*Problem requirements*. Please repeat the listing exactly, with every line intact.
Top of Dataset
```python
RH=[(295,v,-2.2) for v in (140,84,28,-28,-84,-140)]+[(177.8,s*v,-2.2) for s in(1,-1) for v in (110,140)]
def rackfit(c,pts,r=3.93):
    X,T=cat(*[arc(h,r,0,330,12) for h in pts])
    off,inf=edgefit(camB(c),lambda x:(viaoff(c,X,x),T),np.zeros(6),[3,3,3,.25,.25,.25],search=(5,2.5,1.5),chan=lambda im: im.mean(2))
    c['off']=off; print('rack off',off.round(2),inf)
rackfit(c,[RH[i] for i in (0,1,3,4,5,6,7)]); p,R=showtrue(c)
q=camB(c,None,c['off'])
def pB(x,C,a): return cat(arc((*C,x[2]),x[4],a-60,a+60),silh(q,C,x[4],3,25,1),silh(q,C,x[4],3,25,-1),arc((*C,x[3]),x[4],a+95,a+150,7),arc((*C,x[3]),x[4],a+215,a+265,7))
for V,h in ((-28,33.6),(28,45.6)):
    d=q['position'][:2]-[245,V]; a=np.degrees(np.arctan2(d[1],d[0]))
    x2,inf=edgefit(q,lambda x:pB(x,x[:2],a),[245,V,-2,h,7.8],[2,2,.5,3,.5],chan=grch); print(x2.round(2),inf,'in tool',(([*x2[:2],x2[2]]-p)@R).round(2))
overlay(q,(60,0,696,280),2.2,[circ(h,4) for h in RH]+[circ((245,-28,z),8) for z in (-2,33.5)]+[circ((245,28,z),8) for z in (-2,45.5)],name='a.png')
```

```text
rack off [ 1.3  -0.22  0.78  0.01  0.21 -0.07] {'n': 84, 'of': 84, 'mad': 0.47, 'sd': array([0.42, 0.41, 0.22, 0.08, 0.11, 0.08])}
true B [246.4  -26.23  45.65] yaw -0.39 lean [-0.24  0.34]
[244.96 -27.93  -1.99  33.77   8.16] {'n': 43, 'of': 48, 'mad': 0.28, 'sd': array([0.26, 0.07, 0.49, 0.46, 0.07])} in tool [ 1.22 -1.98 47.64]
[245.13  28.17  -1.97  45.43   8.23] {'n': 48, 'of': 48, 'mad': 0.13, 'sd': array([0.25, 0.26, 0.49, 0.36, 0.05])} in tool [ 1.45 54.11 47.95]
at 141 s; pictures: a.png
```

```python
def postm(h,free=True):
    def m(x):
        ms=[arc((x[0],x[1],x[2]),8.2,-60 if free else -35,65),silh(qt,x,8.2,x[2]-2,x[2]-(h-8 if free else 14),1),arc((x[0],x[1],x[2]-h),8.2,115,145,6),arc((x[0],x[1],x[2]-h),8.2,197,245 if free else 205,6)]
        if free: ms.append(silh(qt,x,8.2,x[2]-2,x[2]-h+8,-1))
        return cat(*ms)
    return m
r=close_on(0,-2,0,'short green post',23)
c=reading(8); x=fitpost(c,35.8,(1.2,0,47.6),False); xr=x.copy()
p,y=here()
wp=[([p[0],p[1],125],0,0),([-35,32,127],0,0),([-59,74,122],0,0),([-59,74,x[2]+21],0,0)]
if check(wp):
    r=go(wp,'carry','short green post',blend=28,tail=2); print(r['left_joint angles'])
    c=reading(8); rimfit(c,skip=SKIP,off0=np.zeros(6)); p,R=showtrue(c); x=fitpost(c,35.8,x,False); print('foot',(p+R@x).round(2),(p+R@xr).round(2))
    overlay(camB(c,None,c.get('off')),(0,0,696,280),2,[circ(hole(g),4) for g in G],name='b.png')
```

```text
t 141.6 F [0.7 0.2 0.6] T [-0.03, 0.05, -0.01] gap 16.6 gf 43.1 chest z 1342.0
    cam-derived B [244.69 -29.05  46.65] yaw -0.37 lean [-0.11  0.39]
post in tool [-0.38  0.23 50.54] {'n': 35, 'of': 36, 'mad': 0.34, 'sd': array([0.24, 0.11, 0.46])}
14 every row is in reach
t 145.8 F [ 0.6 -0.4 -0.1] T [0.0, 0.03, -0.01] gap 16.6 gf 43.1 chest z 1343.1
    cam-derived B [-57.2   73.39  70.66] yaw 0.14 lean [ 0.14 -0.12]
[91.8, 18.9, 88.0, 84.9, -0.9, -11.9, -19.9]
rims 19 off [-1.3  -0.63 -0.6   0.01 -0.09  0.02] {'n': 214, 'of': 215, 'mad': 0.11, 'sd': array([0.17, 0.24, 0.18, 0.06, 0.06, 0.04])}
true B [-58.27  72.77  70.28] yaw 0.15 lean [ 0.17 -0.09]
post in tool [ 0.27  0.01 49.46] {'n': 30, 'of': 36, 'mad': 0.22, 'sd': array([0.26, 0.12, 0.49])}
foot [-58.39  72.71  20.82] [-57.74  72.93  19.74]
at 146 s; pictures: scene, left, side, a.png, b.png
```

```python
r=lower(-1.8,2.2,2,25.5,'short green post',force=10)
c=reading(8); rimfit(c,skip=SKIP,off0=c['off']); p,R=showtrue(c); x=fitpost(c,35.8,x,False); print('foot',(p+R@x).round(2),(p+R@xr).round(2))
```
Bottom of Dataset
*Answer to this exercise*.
```python
RH=[(295,v,-2.2) for v in (140,84,28,-28,-84,-140)]+[(177.8,s*v,-2.2) for s in(1,-1) for v in (110,140)]
def rackfit(c,pts,r=3.93):
    X,T=cat(*[arc(h,r,0,330,12) for h in pts])
    off,inf=edgefit(camB(c),lambda x:(viaoff(c,X,x),T),np.zeros(6),[3,3,3,.25,.25,.25],search=(5,2.5,1.5),chan=lambda im: im.mean(2))
    c['off']=off; print('rack off',off.round(2),inf)
rackfit(c,[RH[i] for i in (0,1,3,4,5,6,7)]); p,R=showtrue(c)
q=camB(c,None,c['off'])
def pB(x,C,a): return cat(arc((*C,x[2]),x[4],a-60,a+60),silh(q,C,x[4],3,25,1),silh(q,C,x[4],3,25,-1),arc((*C,x[3]),x[4],a+95,a+150,7),arc((*C,x[3]),x[4],a+215,a+265,7))
for V,h in ((-28,33.6),(28,45.6)):
    d=q['position'][:2]-[245,V]; a=np.degrees(np.arctan2(d[1],d[0]))
    x2,inf=edgefit(q,lambda x:pB(x,x[:2],a),[245,V,-2,h,7.8],[2,2,.5,3,.5],chan=grch); print(x2.round(2),inf,'in tool',(([*x2[:2],x2[2]]-p)@R).round(2))
overlay(q,(60,0,696,280),2.2,[circ(h,4) for h in RH]+[circ((245,-28,z),8) for z in (-2,33.5)]+[circ((245,28,z),8) for z in (-2,45.5)],name='a.png')
```

```text
rack off [ 1.3  -0.22  0.78  0.01  0.21 -0.07] {'n': 84, 'of': 84, 'mad': 0.47, 'sd': array([0.42, 0.41, 0.22, 0.08, 0.11, 0.08])}
true B [246.4  -26.23  45.65] yaw -0.39 lean [-0.24  0.34]
[244.96 -27.93  -1.99  33.77   8.16] {'n': 43, 'of': 48, 'mad': 0.28, 'sd': array([0.26, 0.07, 0.49, 0.46, 0.07])} in tool [ 1.22 -1.98 47.64]
[245.13  28.17  -1.97  45.43   8.23] {'n': 48, 'of': 48, 'mad': 0.13, 'sd': array([0.25, 0.26, 0.49, 0.36, 0.05])} in tool [ 1.45 54.11 47.95]
at 141 s; pictures: a.png
```

```python
def postm(h,free=True):
    def m(x):
        ms=[arc((x[0],x[1],x[2]),8.2,-60 if free else -35,65),silh(qt,x,8.2,x[2]-2,x[2]-(h-8 if free else 14),1),arc((x[0],x[1],x[2]-h),8.2,115,145,6),arc((x[0],x[1],x[2]-h),8.2,197,245 if free else 205,6)]
        if free: ms.append(silh(qt,x,8.2,x[2]-2,x[2]-h+8,-1))
        return cat(*ms)
    return m
r=close_on(0,-2,0,'short green post',23)
c=reading(8); x=fitpost(c,35.8,(1.2,0,47.6),False); xr=x.copy()
p,y=here()
wp=[([p[0],p[1],125],0,0),([-35,32,127],0,0),([-59,74,122],0,0),([-59,74,x[2]+21],0,0)]
if check(wp):
    r=go(wp,'carry','short green post',blend=28,tail=2); print(r['left_joint angles'])
    c=reading(8); rimfit(c,skip=SKIP,off0=np.zeros(6)); p,R=showtrue(c); x=fitpost(c,35.8,x,False); print('foot',(p+R@x).round(2),(p+R@xr).round(2))
    overlay(camB(c,None,c.get('off')),(0,0,696,280),2,[circ(hole(g),4) for g in G],name='b.png')
```

```text
t 141.6 F [0.7 0.2 0.6] T [-0.03, 0.05, -0.01] gap 16.6 gf 43.1 chest z 1342.0
    cam-derived B [244.69 -29.05  46.65] yaw -0.37 lean [-0.11  0.39]
post in tool [-0.38  0.23 50.54] {'n': 35, 'of': 36, 'mad': 0.34, 'sd': array([0.24, 0.11, 0.46])}
14 every row is in reach
t 145.8 F [ 0.6 -0.4 -0.1] T [0.0, 0.03, -0.01] gap 16.6 gf 43.1 chest z 1343.1
    cam-derived B [-57.2   73.39  70.66] yaw 0.14 lean [ 0.14 -0.12]
[91.8, 18.9, 88.0, 84.9, -0.9, -11.9, -19.9]
rims 19 off [-1.3  -0.63 -0.6   0.01 -0.09  0.02] {'n': 214, 'of': 215, 'mad': 0.11, 'sd': array([0.17, 0.24, 0.18, 0.06, 0.06, 0.04])}
true B [-58.27  72.77  70.28] yaw 0.15 lean [ 0.17 -0.09]
post in tool [ 0.27  0.01 49.46] {'n': 30, 'of': 36, 'mad': 0.22, 'sd': array([0.26, 0.12, 0.49])}
foot [-58.39  72.71  20.82] [-57.74  72.93  19.74]
at 146 s; pictures: scene, left, side, a.png, b.png
```

```python
r=lower(-1.8,2.2,2,25.5,'short green post',force=10)
c=reading(8); rimfit(c,skip=SKIP,off0=c['off']); p,R=showtrue(c); x=fitpost(c,35.8,x,False); print('foot',(p+R@x).round(2),(p+R@xr).round(2))
```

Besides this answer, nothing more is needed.